In the first phase of this project, we put the emphasis on experimentation and learning of filming techniques. As our youth is familiar with smartphones, we chose to embrace a certain DIY approach, starting off with very short videos as fragments of a videographic diary. These first experiments then serve as the inspiration for the making of more full-fledged documentaries in the second phase. In total, six documentaries will be made, which will be shown and distributed in the three participating countries.
 
Following from these documentaries, a qualitative guide will be developed in which the various challenges and opportunities for such a documentary project are discussed. As such, the activities and the documentary work done by the various partners can be seen as test case studies, in which both practical and artistic elements of documentary making are mapped and analysed. Underlying all objectives and questions is the desire to create synergies between the various approaches in youth work and ethnographic documentary making, and to use this hands-on project as an explorative study of the medium’s potential.

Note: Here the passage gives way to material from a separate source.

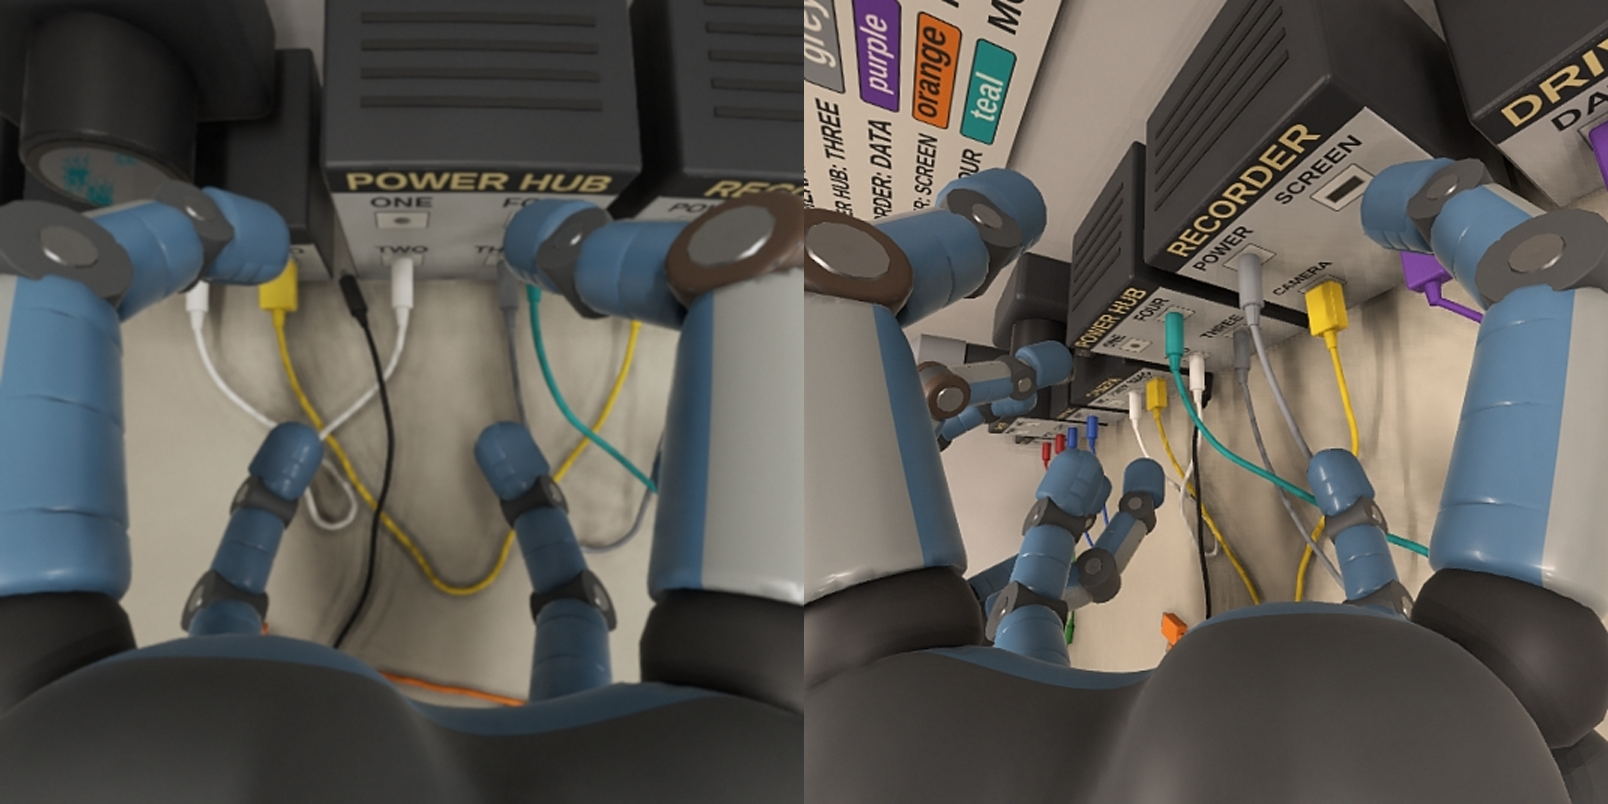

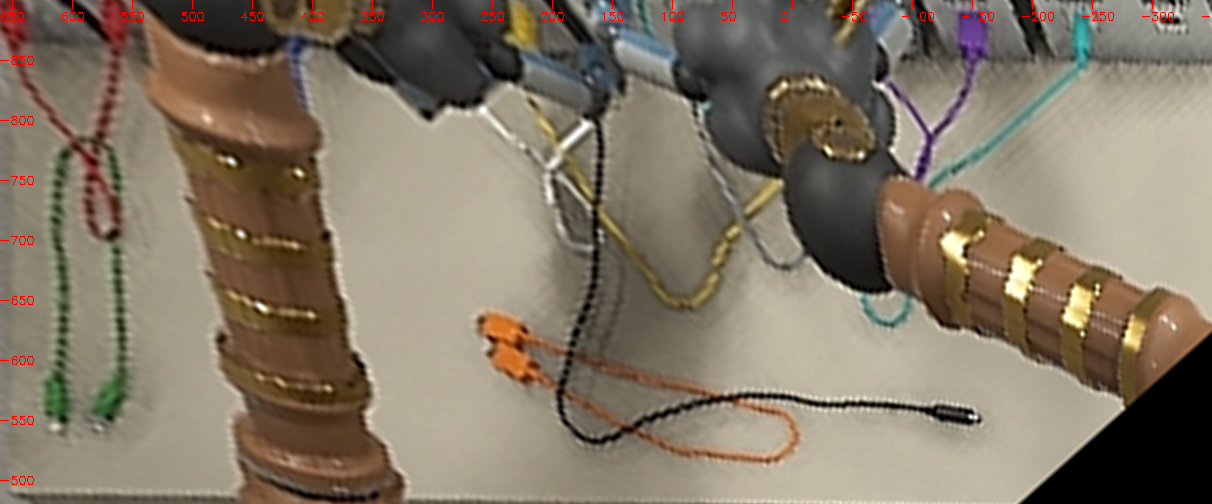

Conclusions, Expected Outcomes or Findings
As the various case studies are still ongoing and the qualitative guide is yet to be developed, our conclusions and results are merely surmising and preliminary in nature. That being said, we can already see the great potential of this video ethnographic methodology. First of all, like photography, videography has a certain directness as one only has to press ‘record’, and content creation has started. As such, it can be a more adaptive artistic form, requiring less planning and instead allowing for reacting to more ephemeral elements (i.e., whatever happens to be taking place in front of the camera). Yet, with the focus on ethnography the makers are also forced to consider their own position, their agency and their relation to the subjects they are documenting. From an arts educative perspective, this combination can be very interesting, as the medium is both outward-looking and introspective, both creative and reflective.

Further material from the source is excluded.